The Anxious Generation: How the great rewiring of childhood is causing an epidemic of mental illness
Allen Lane, $36.99 pb, 400 pp
Alea iacta est?
Finally, after a fortnight of soggy Sydney days a crystalline morning dawned. Our extension roof and back gutter were full of humus from the overhanging branches of our neighbour’s Lilly Pilly. No more putting it off, I decided. Time to get out there before the rain returned. For the first time, my seven-year-old joined me on the job. He enthusiastically cleaned the skylight, chucked decaying leaves and flowers onto the deck below, and held branches while I sawed and pruned. When our cheap secateurs broke, he walked the 500 metres alone to the hardware store and back to buy new ones – twice, because he didn’t have enough cash the first time. As he returned with the new tool clutched in one hand and a bag of lollies in the other, his face glowed with quiet triumph.

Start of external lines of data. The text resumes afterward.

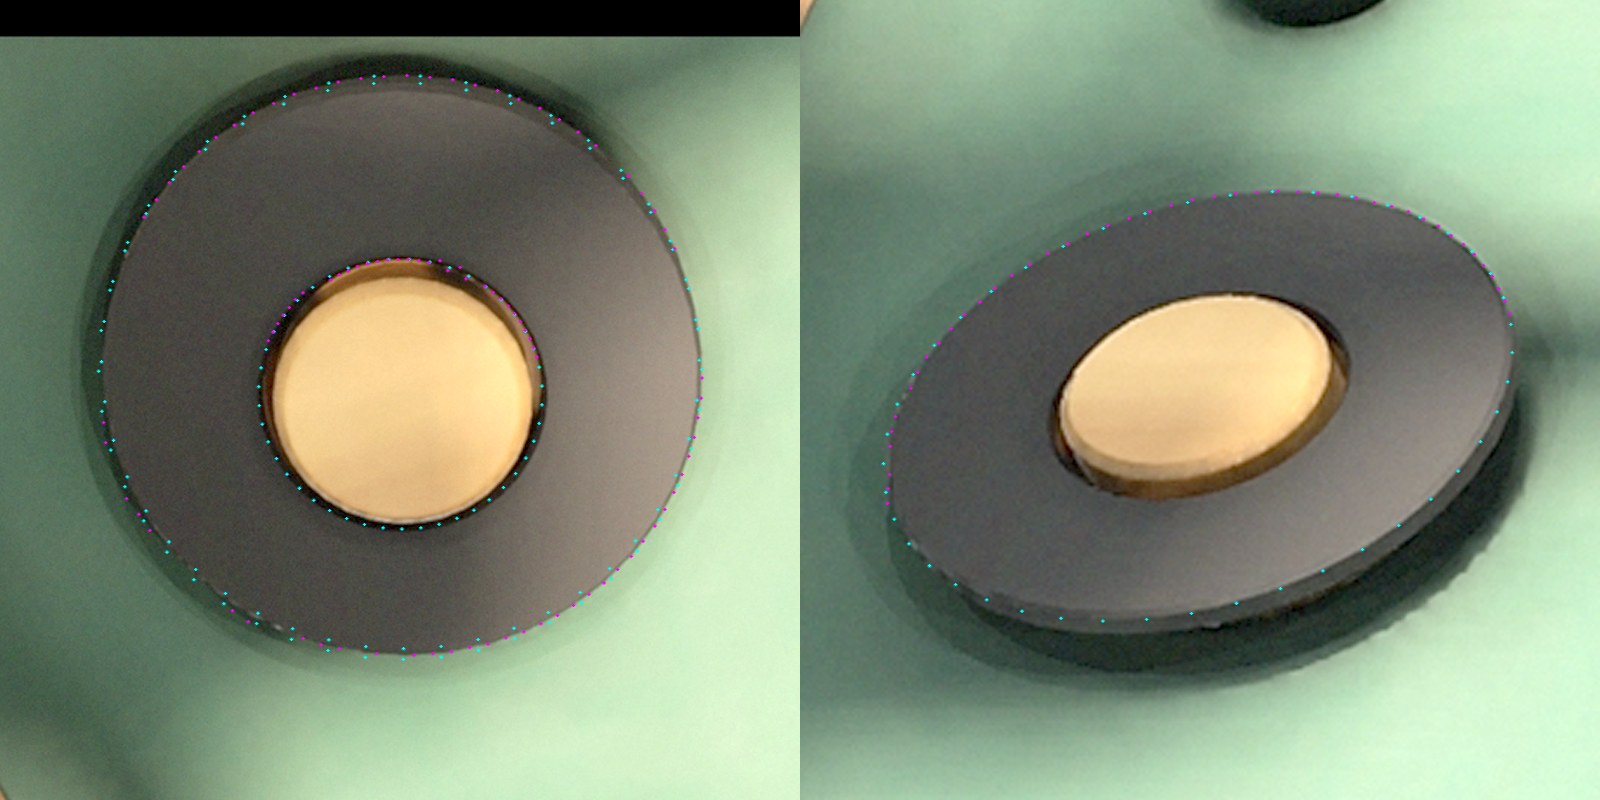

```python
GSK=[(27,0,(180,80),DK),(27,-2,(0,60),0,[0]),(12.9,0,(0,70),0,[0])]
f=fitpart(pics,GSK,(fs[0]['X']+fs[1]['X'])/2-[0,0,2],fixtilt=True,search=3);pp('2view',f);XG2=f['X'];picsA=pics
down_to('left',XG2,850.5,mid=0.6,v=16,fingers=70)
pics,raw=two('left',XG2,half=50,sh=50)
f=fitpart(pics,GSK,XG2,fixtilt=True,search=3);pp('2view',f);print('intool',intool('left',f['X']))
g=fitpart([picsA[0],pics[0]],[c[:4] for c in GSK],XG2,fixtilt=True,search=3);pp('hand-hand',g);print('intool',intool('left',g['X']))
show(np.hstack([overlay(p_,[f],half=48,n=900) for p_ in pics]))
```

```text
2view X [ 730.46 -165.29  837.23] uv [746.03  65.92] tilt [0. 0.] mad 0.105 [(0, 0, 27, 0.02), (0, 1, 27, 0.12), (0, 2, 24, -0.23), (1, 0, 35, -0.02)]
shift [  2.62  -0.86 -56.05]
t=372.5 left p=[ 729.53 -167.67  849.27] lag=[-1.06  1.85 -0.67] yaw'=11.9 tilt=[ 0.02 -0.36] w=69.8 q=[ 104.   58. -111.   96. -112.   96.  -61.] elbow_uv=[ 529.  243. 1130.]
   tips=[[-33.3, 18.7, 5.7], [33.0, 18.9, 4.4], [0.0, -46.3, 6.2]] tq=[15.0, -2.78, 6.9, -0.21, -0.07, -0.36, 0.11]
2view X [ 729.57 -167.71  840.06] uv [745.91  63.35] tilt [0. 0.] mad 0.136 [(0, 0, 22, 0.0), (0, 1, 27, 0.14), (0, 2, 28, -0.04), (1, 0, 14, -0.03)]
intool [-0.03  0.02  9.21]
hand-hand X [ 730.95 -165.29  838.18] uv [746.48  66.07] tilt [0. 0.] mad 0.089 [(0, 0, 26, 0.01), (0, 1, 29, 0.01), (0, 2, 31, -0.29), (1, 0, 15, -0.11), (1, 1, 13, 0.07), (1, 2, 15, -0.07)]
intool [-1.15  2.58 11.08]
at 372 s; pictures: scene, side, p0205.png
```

It was, he said to my wife the next morning on the way to school, the highlight of his weekend.
I have Jonathan Haidt’s new book, The Anxious Generation, to thank for this Rubicon moment in our family life. Which is, I suppose, a touch ironic, because Haidt’s hopeful message is that when it comes to the hold that digital technologies, and especially social media, have over our lives and the lives of our children, the die is not yet cast.